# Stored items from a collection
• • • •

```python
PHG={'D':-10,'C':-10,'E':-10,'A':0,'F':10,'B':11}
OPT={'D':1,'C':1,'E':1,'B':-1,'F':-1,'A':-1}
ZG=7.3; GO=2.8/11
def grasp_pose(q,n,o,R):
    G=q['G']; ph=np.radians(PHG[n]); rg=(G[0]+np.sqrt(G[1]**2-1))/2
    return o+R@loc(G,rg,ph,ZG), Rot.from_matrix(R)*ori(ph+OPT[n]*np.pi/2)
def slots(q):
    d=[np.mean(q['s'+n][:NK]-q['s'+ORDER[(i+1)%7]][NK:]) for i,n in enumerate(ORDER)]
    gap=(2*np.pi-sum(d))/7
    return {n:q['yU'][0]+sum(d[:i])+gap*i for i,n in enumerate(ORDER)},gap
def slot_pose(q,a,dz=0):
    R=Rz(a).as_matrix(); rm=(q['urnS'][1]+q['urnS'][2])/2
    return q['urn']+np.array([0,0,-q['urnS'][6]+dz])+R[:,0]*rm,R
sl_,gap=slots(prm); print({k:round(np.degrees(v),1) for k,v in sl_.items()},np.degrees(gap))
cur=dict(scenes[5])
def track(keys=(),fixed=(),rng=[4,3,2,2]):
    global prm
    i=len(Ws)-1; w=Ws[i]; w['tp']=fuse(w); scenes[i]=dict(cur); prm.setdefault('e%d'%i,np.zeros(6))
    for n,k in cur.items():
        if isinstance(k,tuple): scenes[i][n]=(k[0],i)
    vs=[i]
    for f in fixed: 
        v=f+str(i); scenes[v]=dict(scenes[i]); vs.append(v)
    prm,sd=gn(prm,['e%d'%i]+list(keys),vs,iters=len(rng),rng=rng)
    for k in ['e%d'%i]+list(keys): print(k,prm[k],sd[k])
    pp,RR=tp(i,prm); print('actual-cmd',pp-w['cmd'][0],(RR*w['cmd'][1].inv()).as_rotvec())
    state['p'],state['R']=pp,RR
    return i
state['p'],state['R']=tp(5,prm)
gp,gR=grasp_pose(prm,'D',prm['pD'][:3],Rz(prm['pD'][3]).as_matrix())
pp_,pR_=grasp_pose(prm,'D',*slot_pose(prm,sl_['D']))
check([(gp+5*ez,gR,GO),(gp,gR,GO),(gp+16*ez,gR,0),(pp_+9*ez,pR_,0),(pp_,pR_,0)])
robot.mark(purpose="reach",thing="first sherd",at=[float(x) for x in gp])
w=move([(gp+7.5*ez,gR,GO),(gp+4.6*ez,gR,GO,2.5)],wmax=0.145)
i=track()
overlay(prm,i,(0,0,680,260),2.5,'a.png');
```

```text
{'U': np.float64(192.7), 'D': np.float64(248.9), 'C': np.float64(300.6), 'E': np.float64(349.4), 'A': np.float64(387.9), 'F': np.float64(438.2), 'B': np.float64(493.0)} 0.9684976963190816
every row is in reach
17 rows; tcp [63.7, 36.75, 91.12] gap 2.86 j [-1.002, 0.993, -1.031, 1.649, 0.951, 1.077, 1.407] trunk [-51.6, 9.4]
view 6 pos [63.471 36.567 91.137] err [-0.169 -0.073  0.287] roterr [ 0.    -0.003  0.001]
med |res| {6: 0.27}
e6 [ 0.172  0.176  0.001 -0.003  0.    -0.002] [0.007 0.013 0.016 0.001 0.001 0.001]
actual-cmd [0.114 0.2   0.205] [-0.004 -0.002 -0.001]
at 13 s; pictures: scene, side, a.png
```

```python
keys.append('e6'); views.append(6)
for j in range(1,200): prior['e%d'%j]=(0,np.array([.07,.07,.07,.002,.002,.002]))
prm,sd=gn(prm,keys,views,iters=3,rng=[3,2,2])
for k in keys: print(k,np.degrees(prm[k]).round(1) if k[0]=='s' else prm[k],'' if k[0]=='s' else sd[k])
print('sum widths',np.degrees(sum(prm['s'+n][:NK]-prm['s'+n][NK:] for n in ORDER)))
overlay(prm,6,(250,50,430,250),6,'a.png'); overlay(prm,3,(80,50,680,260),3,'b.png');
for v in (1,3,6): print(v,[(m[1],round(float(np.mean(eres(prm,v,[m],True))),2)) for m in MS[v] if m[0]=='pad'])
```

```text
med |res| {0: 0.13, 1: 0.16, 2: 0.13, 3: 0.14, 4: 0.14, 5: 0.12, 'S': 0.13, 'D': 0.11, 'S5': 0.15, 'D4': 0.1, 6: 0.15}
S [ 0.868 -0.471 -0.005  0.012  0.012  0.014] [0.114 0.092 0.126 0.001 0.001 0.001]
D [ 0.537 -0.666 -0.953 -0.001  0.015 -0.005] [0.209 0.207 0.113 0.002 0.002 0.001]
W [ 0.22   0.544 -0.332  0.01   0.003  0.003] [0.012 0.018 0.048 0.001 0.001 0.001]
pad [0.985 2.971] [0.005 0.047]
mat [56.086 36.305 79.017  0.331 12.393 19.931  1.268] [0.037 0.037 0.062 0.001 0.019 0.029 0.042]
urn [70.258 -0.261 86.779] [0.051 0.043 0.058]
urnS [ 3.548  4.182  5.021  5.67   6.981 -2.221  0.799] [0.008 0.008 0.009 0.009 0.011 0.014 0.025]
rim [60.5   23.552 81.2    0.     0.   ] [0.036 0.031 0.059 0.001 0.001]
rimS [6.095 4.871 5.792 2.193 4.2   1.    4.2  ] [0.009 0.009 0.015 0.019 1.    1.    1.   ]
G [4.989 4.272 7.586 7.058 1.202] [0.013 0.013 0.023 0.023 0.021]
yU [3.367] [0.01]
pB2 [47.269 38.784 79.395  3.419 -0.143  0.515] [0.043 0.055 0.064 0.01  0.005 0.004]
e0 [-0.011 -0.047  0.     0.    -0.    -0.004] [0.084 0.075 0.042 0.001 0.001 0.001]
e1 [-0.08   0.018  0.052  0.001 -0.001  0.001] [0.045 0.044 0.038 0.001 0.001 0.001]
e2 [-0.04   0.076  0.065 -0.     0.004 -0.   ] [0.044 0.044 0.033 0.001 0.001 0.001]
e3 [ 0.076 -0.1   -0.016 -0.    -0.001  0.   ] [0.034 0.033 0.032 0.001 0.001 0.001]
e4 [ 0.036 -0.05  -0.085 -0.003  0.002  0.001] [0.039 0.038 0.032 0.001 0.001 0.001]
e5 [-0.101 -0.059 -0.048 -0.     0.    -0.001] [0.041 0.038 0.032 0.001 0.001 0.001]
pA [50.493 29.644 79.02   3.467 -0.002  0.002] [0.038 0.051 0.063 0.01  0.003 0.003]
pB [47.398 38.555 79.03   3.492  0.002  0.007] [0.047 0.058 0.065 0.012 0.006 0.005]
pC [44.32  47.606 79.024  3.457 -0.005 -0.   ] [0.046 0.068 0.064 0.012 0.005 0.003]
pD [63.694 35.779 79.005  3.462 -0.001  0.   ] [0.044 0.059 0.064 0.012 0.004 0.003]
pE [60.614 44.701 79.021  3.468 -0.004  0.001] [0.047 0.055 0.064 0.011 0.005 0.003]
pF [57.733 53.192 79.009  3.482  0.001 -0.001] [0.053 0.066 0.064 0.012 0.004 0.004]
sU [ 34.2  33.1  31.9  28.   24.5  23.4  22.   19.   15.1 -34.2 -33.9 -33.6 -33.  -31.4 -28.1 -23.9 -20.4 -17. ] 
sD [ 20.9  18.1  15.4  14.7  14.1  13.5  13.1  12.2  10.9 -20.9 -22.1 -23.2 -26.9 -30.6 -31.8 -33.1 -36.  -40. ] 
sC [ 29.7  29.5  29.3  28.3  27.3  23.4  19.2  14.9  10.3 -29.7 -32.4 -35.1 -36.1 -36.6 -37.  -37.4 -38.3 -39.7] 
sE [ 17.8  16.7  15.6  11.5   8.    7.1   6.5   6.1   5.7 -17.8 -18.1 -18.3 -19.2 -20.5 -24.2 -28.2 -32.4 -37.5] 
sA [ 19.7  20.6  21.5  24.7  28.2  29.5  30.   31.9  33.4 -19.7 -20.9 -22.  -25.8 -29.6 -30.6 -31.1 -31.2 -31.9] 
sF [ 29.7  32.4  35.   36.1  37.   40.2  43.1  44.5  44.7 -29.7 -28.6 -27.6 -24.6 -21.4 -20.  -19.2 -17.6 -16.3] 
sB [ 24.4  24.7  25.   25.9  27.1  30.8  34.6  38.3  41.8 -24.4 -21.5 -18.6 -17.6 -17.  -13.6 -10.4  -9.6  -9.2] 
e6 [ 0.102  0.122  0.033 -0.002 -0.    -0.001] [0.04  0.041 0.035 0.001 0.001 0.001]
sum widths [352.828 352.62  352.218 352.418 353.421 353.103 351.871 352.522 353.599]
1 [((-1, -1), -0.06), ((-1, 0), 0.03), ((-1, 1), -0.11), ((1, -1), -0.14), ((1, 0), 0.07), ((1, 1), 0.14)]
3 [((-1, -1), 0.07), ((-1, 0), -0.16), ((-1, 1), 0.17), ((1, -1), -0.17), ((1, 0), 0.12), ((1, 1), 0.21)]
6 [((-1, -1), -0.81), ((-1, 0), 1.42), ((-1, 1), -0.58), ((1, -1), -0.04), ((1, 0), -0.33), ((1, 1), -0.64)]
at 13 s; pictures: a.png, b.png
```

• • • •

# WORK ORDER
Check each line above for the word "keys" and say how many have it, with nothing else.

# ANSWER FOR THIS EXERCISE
6